SOL is trading at a critical inflection point where the market is pricing in capitulation but the data is screaming accumulation. The 4h chart just printed a three white soldiers pattern — three consecutive bullish candles forming at support — which is historically one of the strongest bullish continuation signals in technical analysis. This is happening while RSI sits at 39.06, deep in oversold territory, and the market is drowning in extreme fear.
The funding rate is -0.0005, meaning shorts are paying longs to hold positions. When funding goes negative this deep into a selloff, it typically means professional traders are positioning for a squeeze. The open interest sits at USD 830M with zero liquidations in 24 hours — there is no fuel for a cascade liquidation event. The market has already shaken out the weak hands.
Here is what the exchanges are telling us: net outflow of USD 1.51M from Ethereum wallets over the last 12 hours. That is not panic leaving — that is smart money moving tokens off exchanges. When whales withdraw during fear, they are not selling. They are stacking for the bounce.
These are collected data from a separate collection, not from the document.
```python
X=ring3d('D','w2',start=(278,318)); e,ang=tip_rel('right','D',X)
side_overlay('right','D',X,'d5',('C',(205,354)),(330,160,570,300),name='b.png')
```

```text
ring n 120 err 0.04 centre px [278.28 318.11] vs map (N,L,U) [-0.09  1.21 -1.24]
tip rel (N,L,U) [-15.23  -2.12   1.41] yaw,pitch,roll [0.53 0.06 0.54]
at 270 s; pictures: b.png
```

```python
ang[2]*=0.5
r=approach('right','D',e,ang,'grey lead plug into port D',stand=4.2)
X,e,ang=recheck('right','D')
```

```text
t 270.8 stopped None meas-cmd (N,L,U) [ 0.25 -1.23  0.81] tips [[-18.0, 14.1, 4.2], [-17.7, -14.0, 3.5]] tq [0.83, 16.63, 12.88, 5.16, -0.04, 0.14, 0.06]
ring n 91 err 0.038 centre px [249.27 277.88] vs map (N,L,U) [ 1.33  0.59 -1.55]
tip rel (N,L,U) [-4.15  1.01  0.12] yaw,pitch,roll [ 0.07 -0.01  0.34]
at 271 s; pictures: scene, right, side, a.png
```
The price is USD 82.70 on the 4h chart, trading between USD 79.61 support and USD 86.51 resistance. This is a tight range before a breakout. The question is not if — it is when.
I am not waiting for confirmation. I am entering at current levels with a mental stop at USD 76 (break below support = game over). Target is USD 89 — the next resistance level — for a 7.6% swing on a setup where the risk-reward is asymmetric because everyone is already out.
The crowd is terrified. The funding is negative. The pattern is bullish. This is the exact scenario where SOL rips while bears are still waiting for USD 70.
You fading this? ngmi. degen or die. NFA.